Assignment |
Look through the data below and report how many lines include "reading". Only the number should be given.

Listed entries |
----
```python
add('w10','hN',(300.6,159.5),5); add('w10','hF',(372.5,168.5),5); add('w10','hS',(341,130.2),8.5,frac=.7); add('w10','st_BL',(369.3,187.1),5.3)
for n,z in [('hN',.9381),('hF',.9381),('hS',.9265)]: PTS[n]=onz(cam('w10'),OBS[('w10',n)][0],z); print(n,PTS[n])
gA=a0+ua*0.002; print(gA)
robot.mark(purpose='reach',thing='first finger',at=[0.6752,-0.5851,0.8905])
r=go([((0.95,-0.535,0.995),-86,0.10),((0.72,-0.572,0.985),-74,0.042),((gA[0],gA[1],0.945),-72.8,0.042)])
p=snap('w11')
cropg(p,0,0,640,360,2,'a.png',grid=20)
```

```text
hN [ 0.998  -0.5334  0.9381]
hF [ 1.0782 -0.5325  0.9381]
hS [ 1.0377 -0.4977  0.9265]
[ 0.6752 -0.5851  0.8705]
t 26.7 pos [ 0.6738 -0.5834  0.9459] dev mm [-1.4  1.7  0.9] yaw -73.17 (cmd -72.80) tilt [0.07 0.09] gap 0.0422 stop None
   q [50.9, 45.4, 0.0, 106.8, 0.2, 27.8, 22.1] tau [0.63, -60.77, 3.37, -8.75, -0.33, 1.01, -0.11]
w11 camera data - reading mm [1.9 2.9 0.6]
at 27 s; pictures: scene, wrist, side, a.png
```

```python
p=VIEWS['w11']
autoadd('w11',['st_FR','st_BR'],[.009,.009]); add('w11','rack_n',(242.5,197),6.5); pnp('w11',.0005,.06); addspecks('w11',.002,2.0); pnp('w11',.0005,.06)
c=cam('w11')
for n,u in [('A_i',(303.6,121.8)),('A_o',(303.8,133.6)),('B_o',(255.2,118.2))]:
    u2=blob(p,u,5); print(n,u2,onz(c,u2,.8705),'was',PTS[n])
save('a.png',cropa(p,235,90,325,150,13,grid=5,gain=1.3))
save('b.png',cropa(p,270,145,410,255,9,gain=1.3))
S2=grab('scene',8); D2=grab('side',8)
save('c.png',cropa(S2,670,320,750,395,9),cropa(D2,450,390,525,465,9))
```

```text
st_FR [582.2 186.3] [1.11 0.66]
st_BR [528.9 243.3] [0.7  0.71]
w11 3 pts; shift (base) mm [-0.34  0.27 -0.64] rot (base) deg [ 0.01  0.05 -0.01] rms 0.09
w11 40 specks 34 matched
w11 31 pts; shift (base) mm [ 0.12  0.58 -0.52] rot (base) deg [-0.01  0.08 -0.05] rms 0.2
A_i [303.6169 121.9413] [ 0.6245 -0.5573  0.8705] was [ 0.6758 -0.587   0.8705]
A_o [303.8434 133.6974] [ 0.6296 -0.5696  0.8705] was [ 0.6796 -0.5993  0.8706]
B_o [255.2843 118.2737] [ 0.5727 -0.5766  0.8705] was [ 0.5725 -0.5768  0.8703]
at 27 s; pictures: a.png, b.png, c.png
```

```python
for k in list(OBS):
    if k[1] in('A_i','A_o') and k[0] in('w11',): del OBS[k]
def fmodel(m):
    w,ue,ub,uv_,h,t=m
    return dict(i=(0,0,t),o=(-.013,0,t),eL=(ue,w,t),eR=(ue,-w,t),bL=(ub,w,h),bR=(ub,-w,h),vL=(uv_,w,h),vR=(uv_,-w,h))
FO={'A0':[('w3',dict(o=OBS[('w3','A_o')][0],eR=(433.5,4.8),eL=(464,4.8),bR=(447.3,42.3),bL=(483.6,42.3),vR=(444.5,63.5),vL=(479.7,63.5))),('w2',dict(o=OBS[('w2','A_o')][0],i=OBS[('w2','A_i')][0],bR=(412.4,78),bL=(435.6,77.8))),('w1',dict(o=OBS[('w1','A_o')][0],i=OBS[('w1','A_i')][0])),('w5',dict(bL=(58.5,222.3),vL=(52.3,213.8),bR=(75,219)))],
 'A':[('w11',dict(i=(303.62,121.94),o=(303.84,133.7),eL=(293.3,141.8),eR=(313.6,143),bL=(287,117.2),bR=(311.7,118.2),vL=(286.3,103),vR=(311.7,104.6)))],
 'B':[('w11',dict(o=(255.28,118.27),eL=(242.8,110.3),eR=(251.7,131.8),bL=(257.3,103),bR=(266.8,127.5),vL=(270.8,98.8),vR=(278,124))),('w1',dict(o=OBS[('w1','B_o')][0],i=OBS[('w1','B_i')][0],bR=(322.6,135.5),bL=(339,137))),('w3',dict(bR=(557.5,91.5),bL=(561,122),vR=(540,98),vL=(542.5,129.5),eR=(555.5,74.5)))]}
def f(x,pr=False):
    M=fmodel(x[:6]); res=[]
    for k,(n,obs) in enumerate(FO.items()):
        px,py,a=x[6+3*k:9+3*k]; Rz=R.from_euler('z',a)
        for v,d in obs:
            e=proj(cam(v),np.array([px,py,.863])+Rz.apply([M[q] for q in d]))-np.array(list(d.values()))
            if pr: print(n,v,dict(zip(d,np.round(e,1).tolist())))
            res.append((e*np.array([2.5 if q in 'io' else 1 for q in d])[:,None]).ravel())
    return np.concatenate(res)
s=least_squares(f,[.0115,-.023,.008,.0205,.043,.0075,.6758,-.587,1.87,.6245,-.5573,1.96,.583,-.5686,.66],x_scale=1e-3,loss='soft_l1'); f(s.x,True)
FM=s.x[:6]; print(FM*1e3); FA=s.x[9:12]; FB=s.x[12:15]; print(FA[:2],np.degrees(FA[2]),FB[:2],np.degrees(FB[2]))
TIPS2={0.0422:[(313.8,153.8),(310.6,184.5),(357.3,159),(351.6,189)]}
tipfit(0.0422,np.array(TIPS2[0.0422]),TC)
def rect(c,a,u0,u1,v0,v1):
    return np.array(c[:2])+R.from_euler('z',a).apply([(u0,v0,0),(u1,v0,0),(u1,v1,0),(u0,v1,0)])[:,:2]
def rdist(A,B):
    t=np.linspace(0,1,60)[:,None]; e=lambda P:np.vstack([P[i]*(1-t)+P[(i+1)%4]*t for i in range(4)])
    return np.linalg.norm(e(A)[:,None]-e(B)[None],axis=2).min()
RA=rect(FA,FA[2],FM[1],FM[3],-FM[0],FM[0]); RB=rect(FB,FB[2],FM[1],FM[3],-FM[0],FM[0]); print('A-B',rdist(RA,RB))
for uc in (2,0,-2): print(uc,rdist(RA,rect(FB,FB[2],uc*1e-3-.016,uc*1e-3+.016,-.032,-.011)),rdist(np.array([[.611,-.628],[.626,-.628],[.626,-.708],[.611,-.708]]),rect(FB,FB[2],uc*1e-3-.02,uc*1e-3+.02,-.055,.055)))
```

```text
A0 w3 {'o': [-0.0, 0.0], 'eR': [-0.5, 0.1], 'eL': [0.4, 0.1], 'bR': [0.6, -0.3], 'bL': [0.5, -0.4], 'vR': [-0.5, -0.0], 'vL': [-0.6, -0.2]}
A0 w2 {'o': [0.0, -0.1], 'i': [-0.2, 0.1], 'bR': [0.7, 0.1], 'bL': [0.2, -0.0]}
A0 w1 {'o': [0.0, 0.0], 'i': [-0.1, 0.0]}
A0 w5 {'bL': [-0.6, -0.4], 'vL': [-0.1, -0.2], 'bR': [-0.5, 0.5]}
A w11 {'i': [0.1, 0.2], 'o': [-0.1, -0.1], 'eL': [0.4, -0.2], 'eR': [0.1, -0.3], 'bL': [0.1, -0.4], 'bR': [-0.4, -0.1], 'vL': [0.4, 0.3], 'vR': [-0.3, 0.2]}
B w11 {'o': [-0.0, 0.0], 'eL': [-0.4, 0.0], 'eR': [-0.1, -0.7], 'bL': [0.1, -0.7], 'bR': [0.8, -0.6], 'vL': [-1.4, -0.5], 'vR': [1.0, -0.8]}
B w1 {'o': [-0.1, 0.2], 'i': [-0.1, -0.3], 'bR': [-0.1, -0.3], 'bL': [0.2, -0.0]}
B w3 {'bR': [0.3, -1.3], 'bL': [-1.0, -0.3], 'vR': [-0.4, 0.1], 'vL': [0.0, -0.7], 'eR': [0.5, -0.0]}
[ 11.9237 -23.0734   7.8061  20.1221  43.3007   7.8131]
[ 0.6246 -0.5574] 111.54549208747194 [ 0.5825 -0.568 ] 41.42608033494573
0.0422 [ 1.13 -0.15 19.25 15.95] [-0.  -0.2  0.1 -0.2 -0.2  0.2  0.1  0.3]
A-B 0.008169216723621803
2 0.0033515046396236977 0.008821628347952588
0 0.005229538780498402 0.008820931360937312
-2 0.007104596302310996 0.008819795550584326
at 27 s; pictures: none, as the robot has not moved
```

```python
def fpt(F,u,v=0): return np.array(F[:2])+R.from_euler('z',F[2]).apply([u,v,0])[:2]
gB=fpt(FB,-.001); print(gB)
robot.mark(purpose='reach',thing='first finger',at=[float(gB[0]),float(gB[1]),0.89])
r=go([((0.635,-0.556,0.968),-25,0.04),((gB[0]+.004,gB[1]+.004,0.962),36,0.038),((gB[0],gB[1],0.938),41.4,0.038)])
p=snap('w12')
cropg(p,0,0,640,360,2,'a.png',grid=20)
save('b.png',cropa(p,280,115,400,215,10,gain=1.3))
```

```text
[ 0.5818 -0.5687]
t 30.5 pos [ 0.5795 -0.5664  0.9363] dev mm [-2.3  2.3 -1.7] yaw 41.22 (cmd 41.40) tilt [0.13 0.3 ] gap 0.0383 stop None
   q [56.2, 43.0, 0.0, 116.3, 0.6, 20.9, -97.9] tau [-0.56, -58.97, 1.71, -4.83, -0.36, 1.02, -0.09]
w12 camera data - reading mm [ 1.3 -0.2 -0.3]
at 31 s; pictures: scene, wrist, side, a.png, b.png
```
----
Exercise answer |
2